The first, Paulson Investment’s 29th Annual Westergaard SmallCap Conference at the Waldorf–Astoria Hotel in New York City, includes four presentations by Timmins between 9 a.m. and 2:05 p.m. EST. A 10–minute webcast of Timmins’ presentation will be available at 10:45 a.m. EST via the conference Web site at www.westergaardsmallcap.com.
Second, Timmins will present at the Rodman & Renshaw 8th Annual Global Healthcare Conference at 3:55 p.m. EST at the New York Palace Hotel.
“I’m looking forward to discussing AVI’s progress against our development and financial goals for 2006,” said Timmins. “This has been an important year for the company in terms of advancing clinical programs in infectious disease and cardiovascular therapeutics.

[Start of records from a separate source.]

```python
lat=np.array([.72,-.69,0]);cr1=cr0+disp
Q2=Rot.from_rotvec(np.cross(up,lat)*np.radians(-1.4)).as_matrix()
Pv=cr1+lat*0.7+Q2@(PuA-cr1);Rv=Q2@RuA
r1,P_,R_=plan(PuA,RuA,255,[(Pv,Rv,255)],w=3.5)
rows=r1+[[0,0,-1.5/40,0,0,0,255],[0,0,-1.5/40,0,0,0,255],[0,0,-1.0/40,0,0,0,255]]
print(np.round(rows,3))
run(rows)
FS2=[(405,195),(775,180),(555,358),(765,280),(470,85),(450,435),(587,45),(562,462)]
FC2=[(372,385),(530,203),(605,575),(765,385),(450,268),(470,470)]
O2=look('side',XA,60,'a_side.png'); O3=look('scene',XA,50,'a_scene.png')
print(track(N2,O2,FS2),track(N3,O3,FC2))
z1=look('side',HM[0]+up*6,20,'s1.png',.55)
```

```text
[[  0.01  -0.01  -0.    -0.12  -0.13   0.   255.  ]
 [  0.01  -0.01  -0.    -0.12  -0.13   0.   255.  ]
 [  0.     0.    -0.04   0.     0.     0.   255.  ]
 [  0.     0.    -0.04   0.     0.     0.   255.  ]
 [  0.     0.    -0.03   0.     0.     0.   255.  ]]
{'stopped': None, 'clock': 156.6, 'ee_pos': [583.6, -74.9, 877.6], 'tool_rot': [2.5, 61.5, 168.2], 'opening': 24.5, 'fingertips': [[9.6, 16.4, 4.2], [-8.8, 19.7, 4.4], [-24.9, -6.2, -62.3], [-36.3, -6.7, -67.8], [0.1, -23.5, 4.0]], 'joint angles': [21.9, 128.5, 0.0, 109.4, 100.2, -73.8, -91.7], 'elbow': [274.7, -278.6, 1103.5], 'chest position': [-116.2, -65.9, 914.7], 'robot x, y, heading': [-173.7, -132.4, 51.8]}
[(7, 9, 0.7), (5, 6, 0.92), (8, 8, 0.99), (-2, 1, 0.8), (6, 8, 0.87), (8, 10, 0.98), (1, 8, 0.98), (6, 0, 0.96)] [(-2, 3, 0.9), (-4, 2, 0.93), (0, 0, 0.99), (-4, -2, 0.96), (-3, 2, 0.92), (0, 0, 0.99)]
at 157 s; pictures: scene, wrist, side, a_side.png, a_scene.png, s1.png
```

We have also executed on our partnership strategy and have achieved significant milestones in preclinical programs.”
About AVI BioPharma
AVI BioPharma develops therapeutic products for the treatment of life–threatening diseases using third–generation NeuGene® antisense drugs. AVI’s lead NeuGene antisense compound is designed to target cell proliferation disorders, including cardiovascular restenosis, cancer and polycystic kidney disease. In addition to targeting specific genes in the body, AVI’s antiviral program uses NeuGene antisense compounds to combat disease by targeting single–stranded RNA viruses, including West Nile virus, hepatitis C virus, dengue virus, Ebola virus and influenza A virus. AVI has introduced a NeuGene–based exon–skipping technology called ESPRIT therapy. More information about AVI is available on the company’s Web site at www.avibio.com.
“Safe Harbor” Statement under the Private Securities Litigation Reform Act of 1995: The statements that are not historical facts contained in this release are forward–looking statements that involve risks and uncertainties, including, but not limited to, the results of research and development efforts, the results of preclinical and clinical testing, the effect of regulation by the FDA and other agencies, the impact of competitive products, product development, commercialization and technological difficulties, and other risks detailed in the company’s Securities and Exchange Commission filings.